- Born: 1806 Güímar, Tenerife, Spain
- Died: 1858 (aged 51–52) San Juan, Captaincy General of Puerto Rico, Spanish Empire
- Occupations: Composer, organist

= Domingo Crisanto Delgado Gómez =

Spanish composer (1806–1858)

Domingo Crisanto Delgado Gómez (1806, Güímar, Tenerife, Spain – 1858, San Juan, Puerto Rico) was one of the most famous composers of the nineteenth century Canary Islands; and first organist of the Cathedral of San Juan Bautista in Puerto Rico.

== Early life==
He born in 1806 in the town of Güímar on the island of Tenerife. In 1821 he became a cantor in the music chapel of La Laguna Cathedral of his native island. Then he stood out for his talent and wrote numerous scores for the cathedral and the Convento de Santa Catalina de Siena.

==Career==

Crisanto was choirmaster apprentice, his teacher was Miguel Jurado Bustamante, who was succeeded by Manuel Fragoso in 1828. Domingo Crisanto served as assistant sochantre as second organist at the La Laguna Cathedral and remarkable composer.

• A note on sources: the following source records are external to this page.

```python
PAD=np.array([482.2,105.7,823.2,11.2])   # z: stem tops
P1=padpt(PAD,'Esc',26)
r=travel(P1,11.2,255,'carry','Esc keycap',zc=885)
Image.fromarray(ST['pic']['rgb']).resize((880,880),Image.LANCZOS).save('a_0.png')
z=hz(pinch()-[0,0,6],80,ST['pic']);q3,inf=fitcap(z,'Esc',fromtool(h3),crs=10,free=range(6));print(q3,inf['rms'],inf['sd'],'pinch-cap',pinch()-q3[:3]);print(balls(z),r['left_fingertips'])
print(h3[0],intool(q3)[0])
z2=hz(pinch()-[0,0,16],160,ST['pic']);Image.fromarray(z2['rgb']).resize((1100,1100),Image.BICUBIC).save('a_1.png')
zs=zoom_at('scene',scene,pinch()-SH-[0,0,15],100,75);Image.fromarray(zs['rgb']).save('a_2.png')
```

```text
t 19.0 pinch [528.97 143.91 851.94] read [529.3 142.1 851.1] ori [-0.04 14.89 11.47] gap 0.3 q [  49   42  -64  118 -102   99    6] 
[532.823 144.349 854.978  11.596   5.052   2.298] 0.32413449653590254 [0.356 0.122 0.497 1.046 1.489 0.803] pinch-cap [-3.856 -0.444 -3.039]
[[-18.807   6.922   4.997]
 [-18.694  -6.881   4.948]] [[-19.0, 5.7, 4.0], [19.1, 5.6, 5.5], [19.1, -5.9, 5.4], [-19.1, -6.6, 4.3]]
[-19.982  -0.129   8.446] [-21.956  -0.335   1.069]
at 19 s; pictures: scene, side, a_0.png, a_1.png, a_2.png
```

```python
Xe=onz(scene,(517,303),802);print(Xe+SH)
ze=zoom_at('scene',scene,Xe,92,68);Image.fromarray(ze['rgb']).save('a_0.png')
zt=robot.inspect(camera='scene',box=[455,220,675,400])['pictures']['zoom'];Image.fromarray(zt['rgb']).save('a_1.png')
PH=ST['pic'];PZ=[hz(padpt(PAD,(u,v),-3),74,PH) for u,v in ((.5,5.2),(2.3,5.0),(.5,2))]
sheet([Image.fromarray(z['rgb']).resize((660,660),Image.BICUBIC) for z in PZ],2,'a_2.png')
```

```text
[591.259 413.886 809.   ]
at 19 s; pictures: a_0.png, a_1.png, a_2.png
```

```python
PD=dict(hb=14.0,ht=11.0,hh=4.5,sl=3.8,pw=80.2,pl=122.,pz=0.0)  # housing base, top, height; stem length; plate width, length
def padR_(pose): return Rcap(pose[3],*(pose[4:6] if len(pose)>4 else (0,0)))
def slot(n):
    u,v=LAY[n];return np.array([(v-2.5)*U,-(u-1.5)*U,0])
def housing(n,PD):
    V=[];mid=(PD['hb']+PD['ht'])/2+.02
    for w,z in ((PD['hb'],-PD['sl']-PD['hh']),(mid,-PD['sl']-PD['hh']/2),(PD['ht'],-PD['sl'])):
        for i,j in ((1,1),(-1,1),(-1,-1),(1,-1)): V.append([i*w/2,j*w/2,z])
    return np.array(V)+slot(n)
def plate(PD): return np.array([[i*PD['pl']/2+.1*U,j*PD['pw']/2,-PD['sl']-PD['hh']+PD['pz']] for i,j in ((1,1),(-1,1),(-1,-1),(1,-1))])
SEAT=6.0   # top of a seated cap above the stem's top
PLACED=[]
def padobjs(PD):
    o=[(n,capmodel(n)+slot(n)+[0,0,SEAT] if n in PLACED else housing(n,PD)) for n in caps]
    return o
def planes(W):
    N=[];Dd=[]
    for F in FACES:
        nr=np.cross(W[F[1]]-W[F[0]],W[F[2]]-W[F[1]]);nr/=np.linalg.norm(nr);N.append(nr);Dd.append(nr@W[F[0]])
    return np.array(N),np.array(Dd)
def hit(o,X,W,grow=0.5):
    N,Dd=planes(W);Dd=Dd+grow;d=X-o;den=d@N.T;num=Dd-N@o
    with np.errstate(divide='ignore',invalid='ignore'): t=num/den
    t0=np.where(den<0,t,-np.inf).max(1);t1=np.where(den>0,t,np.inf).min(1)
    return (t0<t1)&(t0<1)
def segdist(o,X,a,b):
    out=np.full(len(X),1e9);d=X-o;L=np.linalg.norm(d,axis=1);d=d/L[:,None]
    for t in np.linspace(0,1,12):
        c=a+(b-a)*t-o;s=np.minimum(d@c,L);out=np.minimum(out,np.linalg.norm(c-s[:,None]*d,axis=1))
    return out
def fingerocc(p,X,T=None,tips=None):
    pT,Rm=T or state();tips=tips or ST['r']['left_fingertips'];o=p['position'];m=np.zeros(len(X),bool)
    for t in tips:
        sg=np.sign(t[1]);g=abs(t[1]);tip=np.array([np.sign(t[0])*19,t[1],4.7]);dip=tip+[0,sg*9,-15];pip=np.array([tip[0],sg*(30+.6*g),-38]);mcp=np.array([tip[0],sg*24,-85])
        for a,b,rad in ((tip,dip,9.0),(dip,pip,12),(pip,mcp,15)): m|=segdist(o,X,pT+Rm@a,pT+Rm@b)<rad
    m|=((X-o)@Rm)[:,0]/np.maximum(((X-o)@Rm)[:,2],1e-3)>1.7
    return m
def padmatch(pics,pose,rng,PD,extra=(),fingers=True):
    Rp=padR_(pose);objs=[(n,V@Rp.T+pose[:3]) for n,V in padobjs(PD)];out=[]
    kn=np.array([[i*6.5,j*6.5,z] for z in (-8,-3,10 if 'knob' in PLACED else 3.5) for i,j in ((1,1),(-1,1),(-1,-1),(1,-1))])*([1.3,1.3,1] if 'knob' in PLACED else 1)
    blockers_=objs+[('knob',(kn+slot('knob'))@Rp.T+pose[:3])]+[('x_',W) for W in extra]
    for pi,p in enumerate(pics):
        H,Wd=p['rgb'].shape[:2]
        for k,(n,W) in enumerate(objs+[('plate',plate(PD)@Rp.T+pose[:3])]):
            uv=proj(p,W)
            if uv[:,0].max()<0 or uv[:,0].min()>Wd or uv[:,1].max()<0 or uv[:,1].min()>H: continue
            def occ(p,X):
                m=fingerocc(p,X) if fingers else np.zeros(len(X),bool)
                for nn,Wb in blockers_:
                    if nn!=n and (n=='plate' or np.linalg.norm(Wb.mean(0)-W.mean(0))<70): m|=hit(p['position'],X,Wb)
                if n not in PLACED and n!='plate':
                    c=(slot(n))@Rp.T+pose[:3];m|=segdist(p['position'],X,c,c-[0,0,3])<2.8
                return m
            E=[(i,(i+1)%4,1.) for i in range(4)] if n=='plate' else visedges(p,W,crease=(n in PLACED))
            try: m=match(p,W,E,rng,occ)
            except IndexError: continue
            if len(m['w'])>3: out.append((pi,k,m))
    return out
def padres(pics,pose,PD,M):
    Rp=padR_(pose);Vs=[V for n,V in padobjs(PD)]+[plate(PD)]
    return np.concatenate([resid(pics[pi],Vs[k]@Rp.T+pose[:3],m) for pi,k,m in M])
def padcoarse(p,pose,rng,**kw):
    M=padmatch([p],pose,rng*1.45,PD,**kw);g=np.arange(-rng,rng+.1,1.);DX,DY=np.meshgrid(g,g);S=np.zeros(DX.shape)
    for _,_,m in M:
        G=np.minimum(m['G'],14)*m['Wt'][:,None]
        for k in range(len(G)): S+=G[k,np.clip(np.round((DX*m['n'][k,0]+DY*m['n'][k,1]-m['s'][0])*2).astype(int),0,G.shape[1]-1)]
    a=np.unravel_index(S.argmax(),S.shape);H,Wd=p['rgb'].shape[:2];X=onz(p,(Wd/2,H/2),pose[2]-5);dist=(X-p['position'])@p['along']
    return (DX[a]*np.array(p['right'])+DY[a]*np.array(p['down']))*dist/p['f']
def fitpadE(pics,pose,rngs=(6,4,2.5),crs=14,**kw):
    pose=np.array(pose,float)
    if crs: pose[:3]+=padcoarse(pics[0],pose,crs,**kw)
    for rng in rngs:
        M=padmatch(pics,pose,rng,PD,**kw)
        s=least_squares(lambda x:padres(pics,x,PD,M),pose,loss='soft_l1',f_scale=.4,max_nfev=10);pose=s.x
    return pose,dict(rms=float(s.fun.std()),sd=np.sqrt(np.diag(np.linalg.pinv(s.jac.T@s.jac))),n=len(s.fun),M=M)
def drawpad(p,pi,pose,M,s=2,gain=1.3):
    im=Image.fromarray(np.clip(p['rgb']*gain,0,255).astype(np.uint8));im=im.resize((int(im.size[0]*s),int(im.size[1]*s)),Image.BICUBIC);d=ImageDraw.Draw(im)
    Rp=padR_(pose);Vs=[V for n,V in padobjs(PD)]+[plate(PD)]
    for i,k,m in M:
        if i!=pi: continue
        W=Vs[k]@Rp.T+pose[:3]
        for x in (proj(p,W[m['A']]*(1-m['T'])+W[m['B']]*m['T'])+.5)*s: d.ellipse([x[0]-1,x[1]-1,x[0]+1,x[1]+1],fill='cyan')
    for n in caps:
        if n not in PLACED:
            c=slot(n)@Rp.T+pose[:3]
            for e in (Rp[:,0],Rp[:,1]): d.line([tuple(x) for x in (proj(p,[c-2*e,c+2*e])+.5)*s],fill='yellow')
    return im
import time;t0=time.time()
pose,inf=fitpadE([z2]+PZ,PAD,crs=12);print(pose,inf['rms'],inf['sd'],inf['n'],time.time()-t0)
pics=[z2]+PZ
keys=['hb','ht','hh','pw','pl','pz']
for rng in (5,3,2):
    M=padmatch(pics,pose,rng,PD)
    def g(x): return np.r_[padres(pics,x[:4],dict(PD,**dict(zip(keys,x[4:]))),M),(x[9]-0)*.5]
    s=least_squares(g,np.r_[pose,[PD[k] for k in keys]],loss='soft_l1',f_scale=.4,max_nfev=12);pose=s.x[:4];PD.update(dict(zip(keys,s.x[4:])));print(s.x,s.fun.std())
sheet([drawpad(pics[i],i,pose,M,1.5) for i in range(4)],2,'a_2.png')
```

He learned to play the violin and worked as a music teacher.
After the death of Bustamante and due to the illness of Fragoso, Crisanto kept hoping to be appointed choirmaster at the La Laguna Cathedral, a distinction which would never happen.

==Moving to Puerto Rico==
For these reasons and looking for new professional horizons, he moved to Puerto Rico where he joined the music chapel of the Cathedral of San Juan Bautista.
In Puerto Rico he became one of the greatest musicians of this country, where he held the positions of 2nd sochantre, substitute organist and greater organist, the latter title he held until death; for the past eight years he was also a professor of organ and composition. When Crisanto was a teacher he had among his students the composer Felipe Gutiérrez y Espinosa.